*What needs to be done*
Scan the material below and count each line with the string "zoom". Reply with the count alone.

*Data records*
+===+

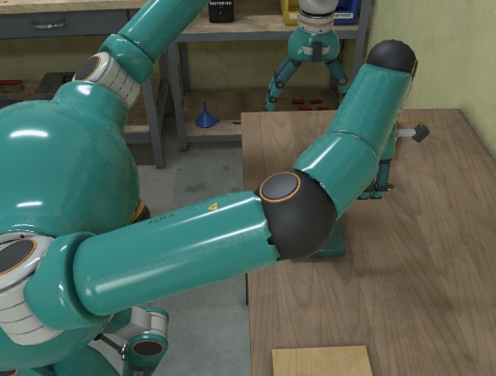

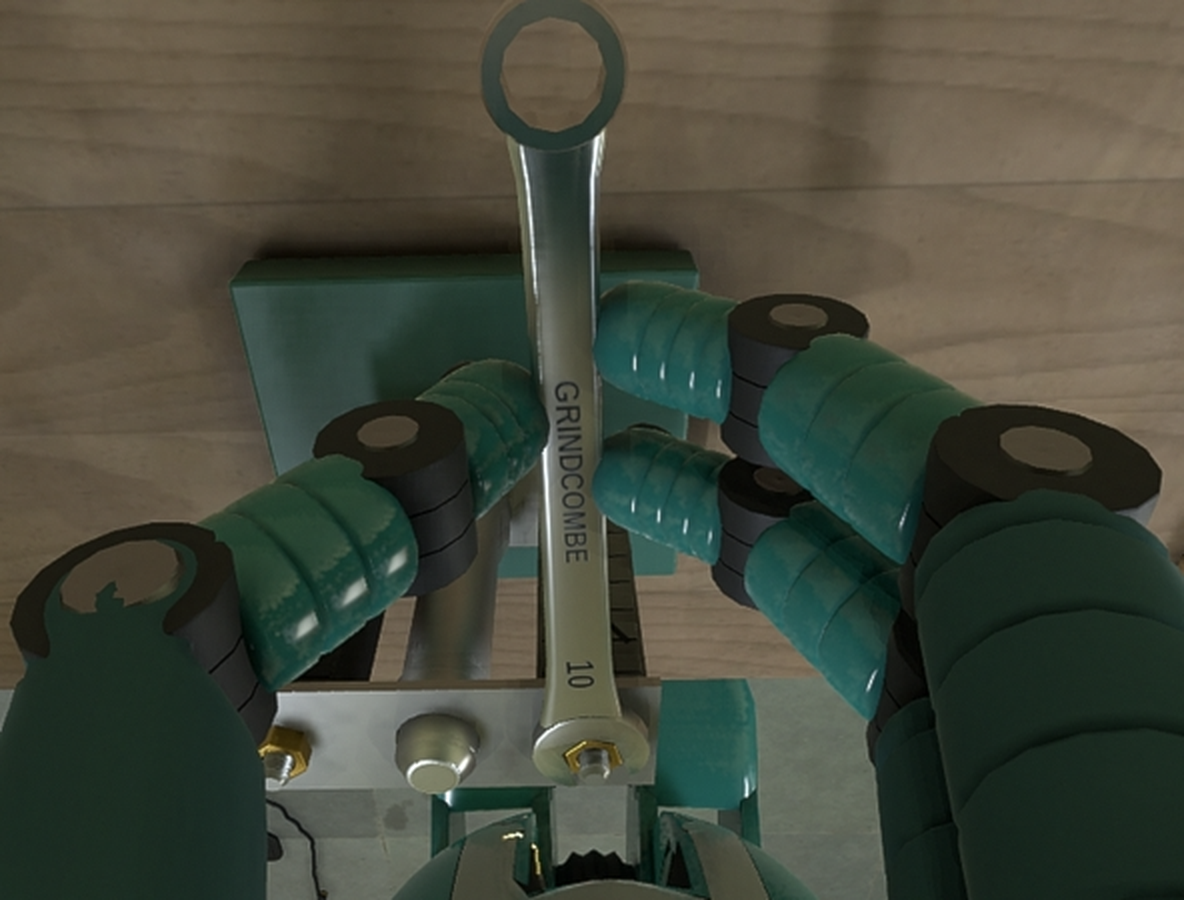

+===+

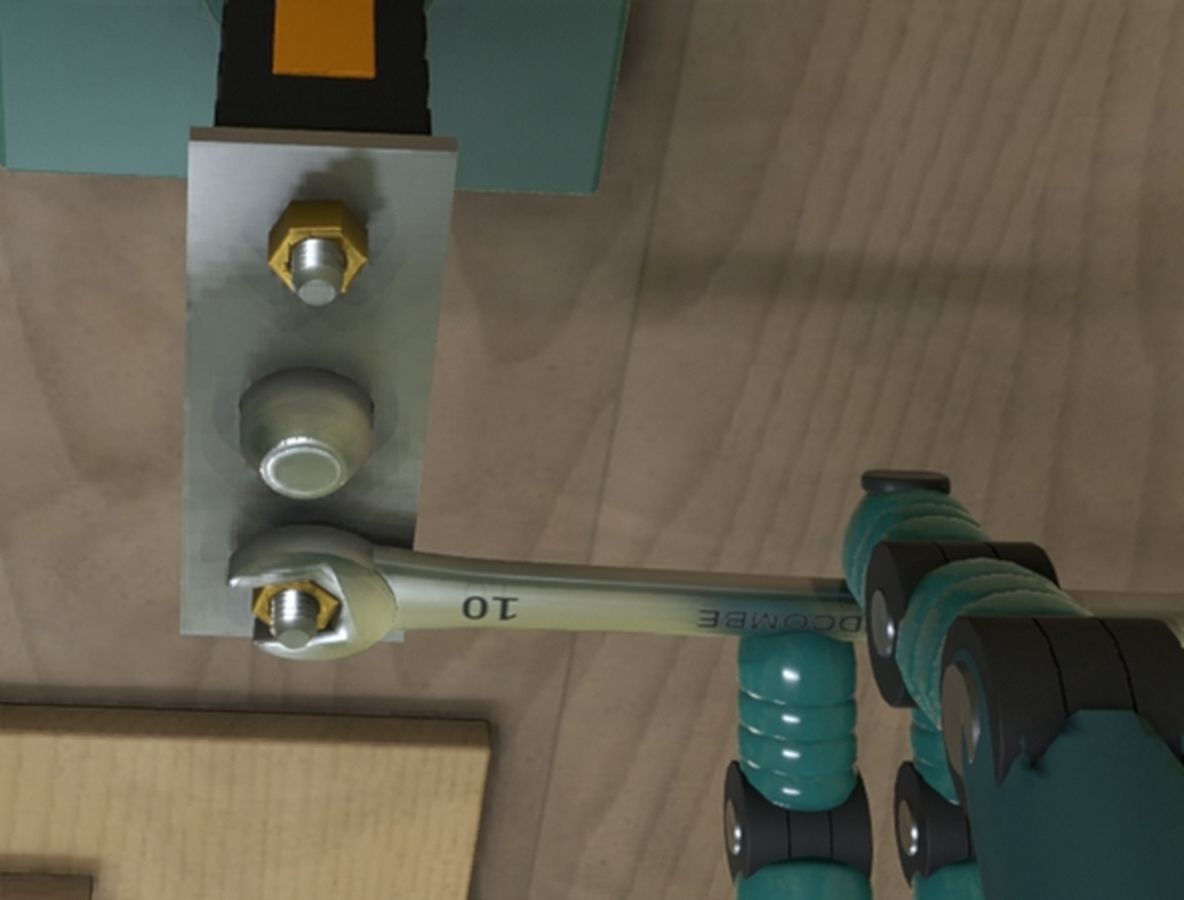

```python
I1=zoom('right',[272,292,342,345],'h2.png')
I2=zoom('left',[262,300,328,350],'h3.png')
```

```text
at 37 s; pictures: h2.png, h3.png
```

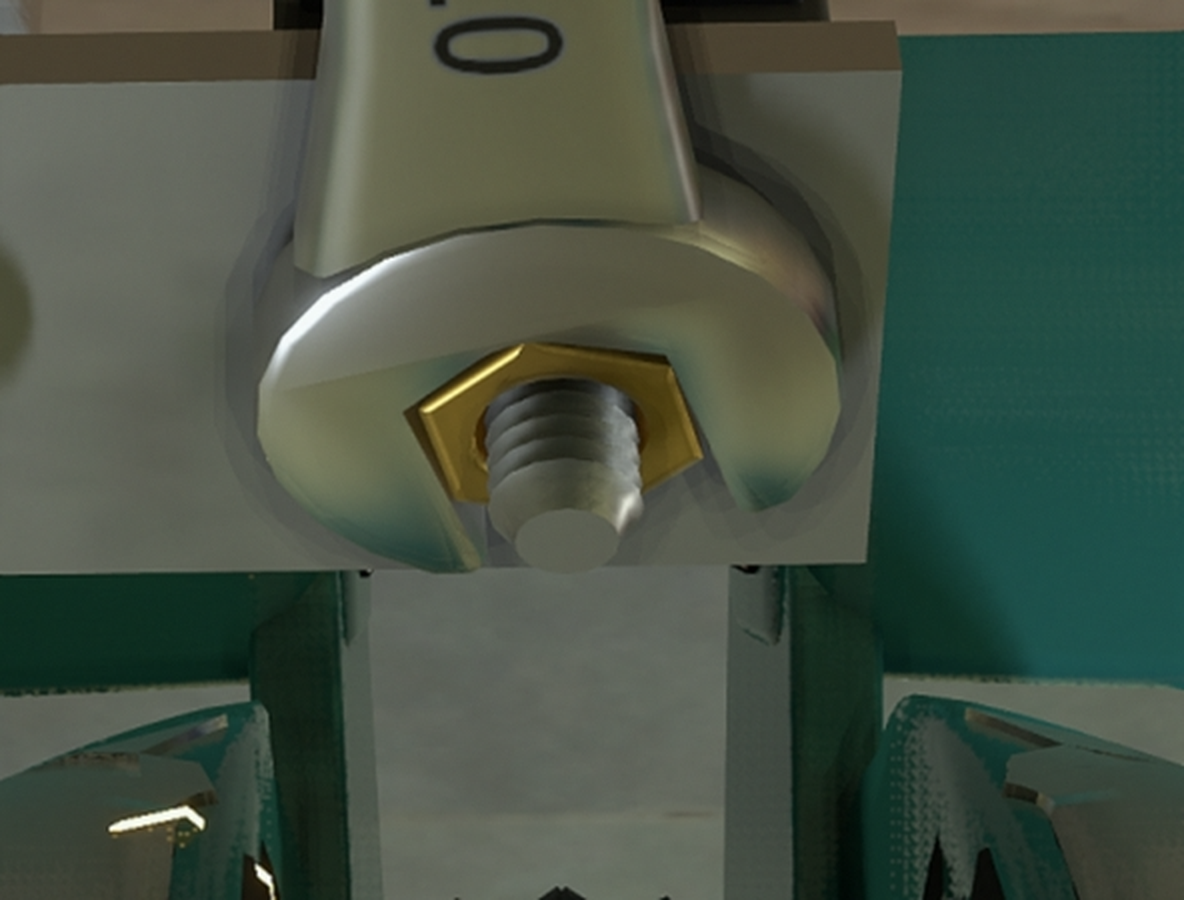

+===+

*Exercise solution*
2